Münster - Es gibt so Stellen in Münster, da ist die deutsche Straßenverkehrsordnung für Radler nur schwer zu ertragen. Zu Letzteren zählt bekanntlich auch Münsters oberster Polizist, Radler Hubert Wimber. Man sieht ihn auf dem Stadtrad, dem Rennrad, mit und ohne Helm, von seinem Dienstsitz am Friesenring in die Stadt pedalieren. Wie alle beradelten Menschen kennt er Münsters Schleichwege und alle Schliche.

Und nun dies: Auf dem Rückweg aus der City fährt der Präsident einer Leserin unserer Zeitung dort entgegen, wo er eigentlich nicht fahren sollte. Nämlich auf der falschen Seite des Radwegs. „Und zwar wiederholt“, sagt sie.
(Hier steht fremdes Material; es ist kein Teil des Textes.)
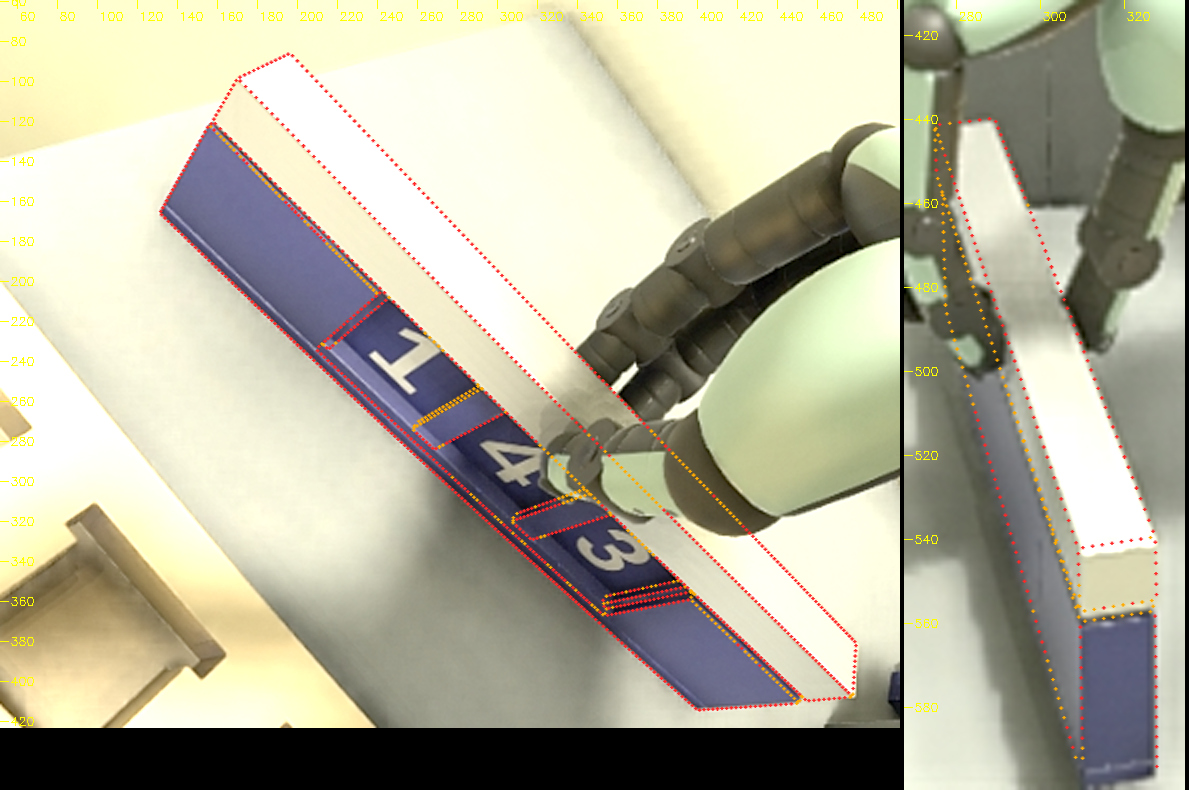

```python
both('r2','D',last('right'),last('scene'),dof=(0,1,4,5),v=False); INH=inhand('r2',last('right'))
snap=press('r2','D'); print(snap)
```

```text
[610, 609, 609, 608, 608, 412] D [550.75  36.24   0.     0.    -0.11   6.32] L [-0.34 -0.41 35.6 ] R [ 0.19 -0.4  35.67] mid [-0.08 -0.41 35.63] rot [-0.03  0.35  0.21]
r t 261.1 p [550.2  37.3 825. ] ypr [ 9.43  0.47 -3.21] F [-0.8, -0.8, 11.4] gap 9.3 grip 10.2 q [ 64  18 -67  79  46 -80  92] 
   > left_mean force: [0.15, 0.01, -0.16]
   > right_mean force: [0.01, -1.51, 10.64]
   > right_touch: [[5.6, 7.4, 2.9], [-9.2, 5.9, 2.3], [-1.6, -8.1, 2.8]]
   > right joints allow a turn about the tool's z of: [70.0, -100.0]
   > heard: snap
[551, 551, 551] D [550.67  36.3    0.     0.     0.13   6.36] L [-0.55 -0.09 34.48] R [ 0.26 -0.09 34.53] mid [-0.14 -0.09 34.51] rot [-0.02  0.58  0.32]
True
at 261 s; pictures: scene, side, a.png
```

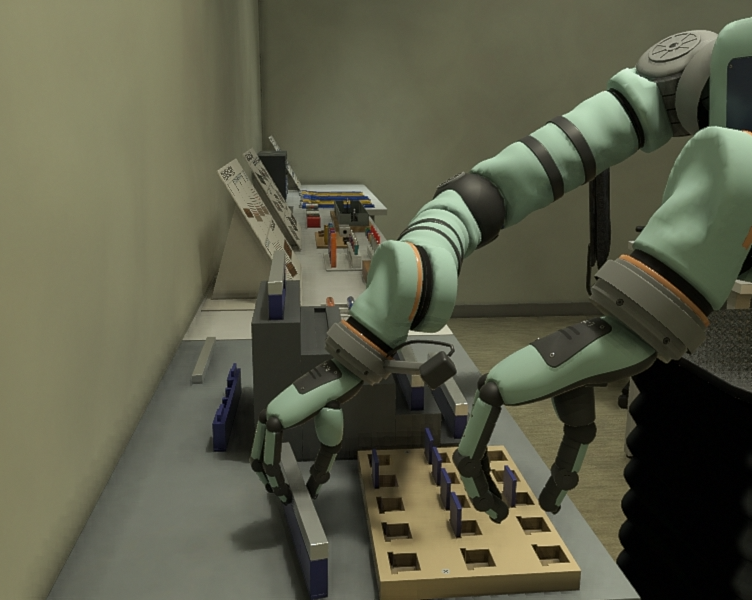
Genau gesagt: am Ende der Finkenstraße im Kreuzviertel, wo ein Pättken durch eine Radsperre auf den Friesenring mündet. Hier muss links abbiegen, wer zur Ampel über den Ring will. Nach Google-Maps vermessen, beträgt die Differenz so an die 18 Meter.

Die Leserin ärgerte sich, weil sie nämlich, 100 Meter weiter, an der Görres­straße ebenfalls links abzubiegen pflegte, um ihre Kinder in den Kindergarten hinter der Diakonie zu bringen. Dies aber sind glatte 100 Meter - und zwar direkt gegenüber dem Polizeipräsidium.

Hier wurde sie unlängst von einem Radpolizisten gestoppt, als sie mit Anhänger entgegen der Fahrtrichtung radelte. Und ihr wurde Strafe angedroht - zehn Euro. Was für sie gilt, meint sie nun, muss auch für den Polizeipräsidenten gelten. Und sprach ihn an, als sie neben ihm vor einer roten Ampel stand: „Lassen Sie sich mal nicht von Ihren Kollegen erwischen“, sagte sie. Worauf Wimber ihr entgegnet habe, er gucke immer vorher, ob es frei sei, achte genau auf den Verkehr und wenn Radler entgegenkämen, steige er ab.

Alfons Propst, Polizeipressesprecher, musste das gegenüber unserer Zeitung bestätigen. Der Chef „krücke nicht“, seufzte sein Sprecher. Er gebe zu, dass er sich schon mal aus der Finkenstraße Richtung Ampel rollen lasse. Wie vermutlich die komplette Kreuzschul-Schülerschaft, die diesen Weg in Richtung Ring nimmt. In Zeiten, wo Radlern in Münster gerade von Wimbers Behörde scharf auf die Pedale geschaut wird, dürfte die Entschuldigung bei seinen Kollegen nicht gut ankommen.